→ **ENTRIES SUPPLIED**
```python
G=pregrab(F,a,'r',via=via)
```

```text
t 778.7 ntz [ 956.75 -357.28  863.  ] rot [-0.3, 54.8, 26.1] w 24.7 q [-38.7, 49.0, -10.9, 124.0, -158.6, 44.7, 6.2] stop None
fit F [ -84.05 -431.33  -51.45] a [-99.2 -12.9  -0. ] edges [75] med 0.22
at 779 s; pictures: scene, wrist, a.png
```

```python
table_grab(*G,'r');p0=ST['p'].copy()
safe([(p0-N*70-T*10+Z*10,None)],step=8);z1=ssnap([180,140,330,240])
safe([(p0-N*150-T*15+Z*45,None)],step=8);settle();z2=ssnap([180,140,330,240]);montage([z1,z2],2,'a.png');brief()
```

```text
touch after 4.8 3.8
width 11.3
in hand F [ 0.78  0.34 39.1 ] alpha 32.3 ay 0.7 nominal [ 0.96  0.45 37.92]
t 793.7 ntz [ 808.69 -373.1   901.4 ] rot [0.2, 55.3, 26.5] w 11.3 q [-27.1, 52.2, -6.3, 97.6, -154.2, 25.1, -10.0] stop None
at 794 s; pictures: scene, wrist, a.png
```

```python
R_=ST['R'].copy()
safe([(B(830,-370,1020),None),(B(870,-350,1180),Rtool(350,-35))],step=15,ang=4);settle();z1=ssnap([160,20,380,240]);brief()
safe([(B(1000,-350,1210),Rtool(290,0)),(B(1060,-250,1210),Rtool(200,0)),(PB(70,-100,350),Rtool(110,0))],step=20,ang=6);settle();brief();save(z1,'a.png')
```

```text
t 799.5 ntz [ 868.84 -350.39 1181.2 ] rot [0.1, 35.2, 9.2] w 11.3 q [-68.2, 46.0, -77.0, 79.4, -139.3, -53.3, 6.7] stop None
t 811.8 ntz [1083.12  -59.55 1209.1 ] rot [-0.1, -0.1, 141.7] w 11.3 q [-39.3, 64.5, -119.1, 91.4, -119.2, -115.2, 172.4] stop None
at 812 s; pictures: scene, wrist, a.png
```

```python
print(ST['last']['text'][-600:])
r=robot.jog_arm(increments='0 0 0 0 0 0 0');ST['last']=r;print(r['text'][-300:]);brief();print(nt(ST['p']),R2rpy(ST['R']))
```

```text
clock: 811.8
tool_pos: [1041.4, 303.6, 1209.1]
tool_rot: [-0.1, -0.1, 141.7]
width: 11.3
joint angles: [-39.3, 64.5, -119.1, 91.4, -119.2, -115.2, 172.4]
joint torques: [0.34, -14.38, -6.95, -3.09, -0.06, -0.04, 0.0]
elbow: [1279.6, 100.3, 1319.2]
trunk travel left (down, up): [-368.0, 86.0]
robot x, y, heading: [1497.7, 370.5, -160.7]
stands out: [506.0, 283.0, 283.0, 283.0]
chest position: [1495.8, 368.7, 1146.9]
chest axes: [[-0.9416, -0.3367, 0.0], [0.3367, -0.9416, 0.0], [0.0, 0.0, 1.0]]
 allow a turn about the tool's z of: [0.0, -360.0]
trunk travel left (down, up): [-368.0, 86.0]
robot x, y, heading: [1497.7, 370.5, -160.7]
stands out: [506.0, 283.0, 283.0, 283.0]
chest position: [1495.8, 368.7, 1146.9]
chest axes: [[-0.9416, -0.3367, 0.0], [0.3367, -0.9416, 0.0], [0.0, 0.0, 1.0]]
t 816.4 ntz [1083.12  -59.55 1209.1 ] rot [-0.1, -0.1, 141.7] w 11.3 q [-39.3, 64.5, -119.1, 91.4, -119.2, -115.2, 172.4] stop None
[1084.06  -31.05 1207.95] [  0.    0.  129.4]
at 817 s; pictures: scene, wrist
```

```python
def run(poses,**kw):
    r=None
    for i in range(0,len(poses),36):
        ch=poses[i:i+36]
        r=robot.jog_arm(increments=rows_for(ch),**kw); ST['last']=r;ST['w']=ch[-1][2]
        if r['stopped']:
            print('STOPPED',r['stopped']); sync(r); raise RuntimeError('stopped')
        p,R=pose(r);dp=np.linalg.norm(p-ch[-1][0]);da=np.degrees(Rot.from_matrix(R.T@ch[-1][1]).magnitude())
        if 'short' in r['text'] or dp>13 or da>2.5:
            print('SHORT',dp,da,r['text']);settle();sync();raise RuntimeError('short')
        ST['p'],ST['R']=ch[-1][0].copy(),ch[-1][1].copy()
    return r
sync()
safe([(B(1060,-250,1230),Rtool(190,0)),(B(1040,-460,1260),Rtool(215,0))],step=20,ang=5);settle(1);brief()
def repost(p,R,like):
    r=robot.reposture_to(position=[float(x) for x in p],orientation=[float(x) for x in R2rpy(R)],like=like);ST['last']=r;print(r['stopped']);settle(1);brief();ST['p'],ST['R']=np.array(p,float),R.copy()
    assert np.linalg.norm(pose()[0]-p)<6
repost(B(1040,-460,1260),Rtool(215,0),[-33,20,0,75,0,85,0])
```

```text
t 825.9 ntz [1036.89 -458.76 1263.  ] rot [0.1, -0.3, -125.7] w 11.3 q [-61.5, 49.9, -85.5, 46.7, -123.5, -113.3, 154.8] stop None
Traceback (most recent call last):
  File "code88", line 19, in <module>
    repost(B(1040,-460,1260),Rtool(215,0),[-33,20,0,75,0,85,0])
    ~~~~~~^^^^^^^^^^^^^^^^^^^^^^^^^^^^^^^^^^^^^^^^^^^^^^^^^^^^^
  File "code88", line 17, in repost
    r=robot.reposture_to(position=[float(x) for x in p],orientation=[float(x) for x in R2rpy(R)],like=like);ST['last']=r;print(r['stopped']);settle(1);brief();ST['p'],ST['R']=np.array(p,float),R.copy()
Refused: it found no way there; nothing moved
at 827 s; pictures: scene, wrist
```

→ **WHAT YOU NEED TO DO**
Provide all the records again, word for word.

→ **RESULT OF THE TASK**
```python
G=pregrab(F,a,'r',via=via)
```

```text
t 778.7 ntz [ 956.75 -357.28  863.  ] rot [-0.3, 54.8, 26.1] w 24.7 q [-38.7, 49.0, -10.9, 124.0, -158.6, 44.7, 6.2] stop None
fit F [ -84.05 -431.33  -51.45] a [-99.2 -12.9  -0. ] edges [75] med 0.22
at 779 s; pictures: scene, wrist, a.png
```

```python
table_grab(*G,'r');p0=ST['p'].copy()
safe([(p0-N*70-T*10+Z*10,None)],step=8);z1=ssnap([180,140,330,240])
safe([(p0-N*150-T*15+Z*45,None)],step=8);settle();z2=ssnap([180,140,330,240]);montage([z1,z2],2,'a.png');brief()
```

```text
touch after 4.8 3.8
width 11.3
in hand F [ 0.78  0.34 39.1 ] alpha 32.3 ay 0.7 nominal [ 0.96  0.45 37.92]
t 793.7 ntz [ 808.69 -373.1   901.4 ] rot [0.2, 55.3, 26.5] w 11.3 q [-27.1, 52.2, -6.3, 97.6, -154.2, 25.1, -10.0] stop None
at 794 s; pictures: scene, wrist, a.png
```

```python
R_=ST['R'].copy()
safe([(B(830,-370,1020),None),(B(870,-350,1180),Rtool(350,-35))],step=15,ang=4);settle();z1=ssnap([160,20,380,240]);brief()
safe([(B(1000,-350,1210),Rtool(290,0)),(B(1060,-250,1210),Rtool(200,0)),(PB(70,-100,350),Rtool(110,0))],step=20,ang=6);settle();brief();save(z1,'a.png')
```

```text
t 799.5 ntz [ 868.84 -350.39 1181.2 ] rot [0.1, 35.2, 9.2] w 11.3 q [-68.2, 46.0, -77.0, 79.4, -139.3, -53.3, 6.7] stop None
t 811.8 ntz [1083.12  -59.55 1209.1 ] rot [-0.1, -0.1, 141.7] w 11.3 q [-39.3, 64.5, -119.1, 91.4, -119.2, -115.2, 172.4] stop None
at 812 s; pictures: scene, wrist, a.png
```

```python
print(ST['last']['text'][-600:])
r=robot.jog_arm(increments='0 0 0 0 0 0 0');ST['last']=r;print(r['text'][-300:]);brief();print(nt(ST['p']),R2rpy(ST['R']))
```

```text
clock: 811.8
tool_pos: [1041.4, 303.6, 1209.1]
tool_rot: [-0.1, -0.1, 141.7]
width: 11.3
joint angles: [-39.3, 64.5, -119.1, 91.4, -119.2, -115.2, 172.4]
joint torques: [0.34, -14.38, -6.95, -3.09, -0.06, -0.04, 0.0]
elbow: [1279.6, 100.3, 1319.2]
trunk travel left (down, up): [-368.0, 86.0]
robot x, y, heading: [1497.7, 370.5, -160.7]
stands out: [506.0, 283.0, 283.0, 283.0]
chest position: [1495.8, 368.7, 1146.9]
chest axes: [[-0.9416, -0.3367, 0.0], [0.3367, -0.9416, 0.0], [0.0, 0.0, 1.0]]
 allow a turn about the tool's z of: [0.0, -360.0]
trunk travel left (down, up): [-368.0, 86.0]
robot x, y, heading: [1497.7, 370.5, -160.7]
stands out: [506.0, 283.0, 283.0, 283.0]
chest position: [1495.8, 368.7, 1146.9]
chest axes: [[-0.9416, -0.3367, 0.0], [0.3367, -0.9416, 0.0], [0.0, 0.0, 1.0]]
t 816.4 ntz [1083.12  -59.55 1209.1 ] rot [-0.1, -0.1, 141.7] w 11.3 q [-39.3, 64.5, -119.1, 91.4, -119.2, -115.2, 172.4] stop None
[1084.06  -31.05 1207.95] [  0.    0.  129.4]
at 817 s; pictures: scene, wrist
```

```python
def run(poses,**kw):
    r=None
    for i in range(0,len(poses),36):
        ch=poses[i:i+36]
        r=robot.jog_arm(increments=rows_for(ch),**kw); ST['last']=r;ST['w']=ch[-1][2]
        if r['stopped']:
            print('STOPPED',r['stopped']); sync(r); raise RuntimeError('stopped')
        p,R=pose(r);dp=np.linalg.norm(p-ch[-1][0]);da=np.degrees(Rot.from_matrix(R.T@ch[-1][1]).magnitude())
        if 'short' in r['text'] or dp>13 or da>2.5:
            print('SHORT',dp,da,r['text']);settle();sync();raise RuntimeError('short')
        ST['p'],ST['R']=ch[-1][0].copy(),ch[-1][1].copy()
    return r
sync()
safe([(B(1060,-250,1230),Rtool(190,0)),(B(1040,-460,1260),Rtool(215,0))],step=20,ang=5);settle(1);brief()
def repost(p,R,like):
    r=robot.reposture_to(position=[float(x) for x in p],orientation=[float(x) for x in R2rpy(R)],like=like);ST['last']=r;print(r['stopped']);settle(1);brief();ST['p'],ST['R']=np.array(p,float),R.copy()
    assert np.linalg.norm(pose()[0]-p)<6
repost(B(1040,-460,1260),Rtool(215,0),[-33,20,0,75,0,85,0])
```

```text
t 825.9 ntz [1036.89 -458.76 1263.  ] rot [0.1, -0.3, -125.7] w 11.3 q [-61.5, 49.9, -85.5, 46.7, -123.5, -113.3, 154.8] stop None
Traceback (most recent call last):
  File "code88", line 19, in <module>
    repost(B(1040,-460,1260),Rtool(215,0),[-33,20,0,75,0,85,0])
    ~~~~~~^^^^^^^^^^^^^^^^^^^^^^^^^^^^^^^^^^^^^^^^^^^^^^^^^^^^^
  File "code88", line 17, in repost
    r=robot.reposture_to(position=[float(x) for x in p],orientation=[float(x) for x in R2rpy(R)],like=like);ST['last']=r;print(r['stopped']);settle(1);brief();ST['p'],ST['R']=np.array(p,float),R.copy()
Refused: it found no way there; nothing moved
at 827 s; pictures: scene, wrist
```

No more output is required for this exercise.